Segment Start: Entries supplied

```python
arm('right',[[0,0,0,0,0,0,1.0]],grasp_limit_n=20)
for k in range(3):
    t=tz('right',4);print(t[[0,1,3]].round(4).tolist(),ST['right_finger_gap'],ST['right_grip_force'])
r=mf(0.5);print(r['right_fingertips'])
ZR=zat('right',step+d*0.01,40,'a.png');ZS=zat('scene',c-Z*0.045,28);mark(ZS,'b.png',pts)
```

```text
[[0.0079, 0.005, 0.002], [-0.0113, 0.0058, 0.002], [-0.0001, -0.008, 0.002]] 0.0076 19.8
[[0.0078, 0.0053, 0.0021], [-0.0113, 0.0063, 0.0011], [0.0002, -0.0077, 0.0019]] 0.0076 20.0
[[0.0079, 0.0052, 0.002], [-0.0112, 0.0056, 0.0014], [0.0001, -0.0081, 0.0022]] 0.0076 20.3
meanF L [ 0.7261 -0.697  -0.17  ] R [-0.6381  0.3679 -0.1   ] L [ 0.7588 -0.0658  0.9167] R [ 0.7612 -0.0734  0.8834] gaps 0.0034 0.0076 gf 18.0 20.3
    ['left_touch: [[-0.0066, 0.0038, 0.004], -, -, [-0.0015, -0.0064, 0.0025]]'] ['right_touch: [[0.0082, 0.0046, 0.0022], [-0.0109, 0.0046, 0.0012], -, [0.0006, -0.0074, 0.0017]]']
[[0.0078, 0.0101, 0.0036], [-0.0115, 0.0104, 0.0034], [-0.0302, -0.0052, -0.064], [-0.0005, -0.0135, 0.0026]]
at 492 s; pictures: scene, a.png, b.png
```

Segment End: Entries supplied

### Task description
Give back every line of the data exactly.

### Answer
```python
arm('right',[[0,0,0,0,0,0,1.0]],grasp_limit_n=20)
for k in range(3):
    t=tz('right',4);print(t[[0,1,3]].round(4).tolist(),ST['right_finger_gap'],ST['right_grip_force'])
r=mf(0.5);print(r['right_fingertips'])
ZR=zat('right',step+d*0.01,40,'a.png');ZS=zat('scene',c-Z*0.045,28);mark(ZS,'b.png',pts)
```

```text
[[0.0079, 0.005, 0.002], [-0.0113, 0.0058, 0.002], [-0.0001, -0.008, 0.002]] 0.0076 19.8
[[0.0078, 0.0053, 0.0021], [-0.0113, 0.0063, 0.0011], [0.0002, -0.0077, 0.0019]] 0.0076 20.0
[[0.0079, 0.0052, 0.002], [-0.0112, 0.0056, 0.0014], [0.0001, -0.0081, 0.0022]] 0.0076 20.3
meanF L [ 0.7261 -0.697  -0.17  ] R [-0.6381  0.3679 -0.1   ] L [ 0.7588 -0.0658  0.9167] R [ 0.7612 -0.0734  0.8834] gaps 0.0034 0.0076 gf 18.0 20.3
    ['left_touch: [[-0.0066, 0.0038, 0.004], -, -, [-0.0015, -0.0064, 0.0025]]'] ['right_touch: [[0.0082, 0.0046, 0.0022], [-0.0109, 0.0046, 0.0012], -, [0.0006, -0.0074, 0.0017]]']
[[0.0078, 0.0101, 0.0036], [-0.0115, 0.0104, 0.0034], [-0.0302, -0.0052, -0.064], [-0.0005, -0.0135, 0.0026]]
at 492 s; pictures: scene, a.png, b.png
```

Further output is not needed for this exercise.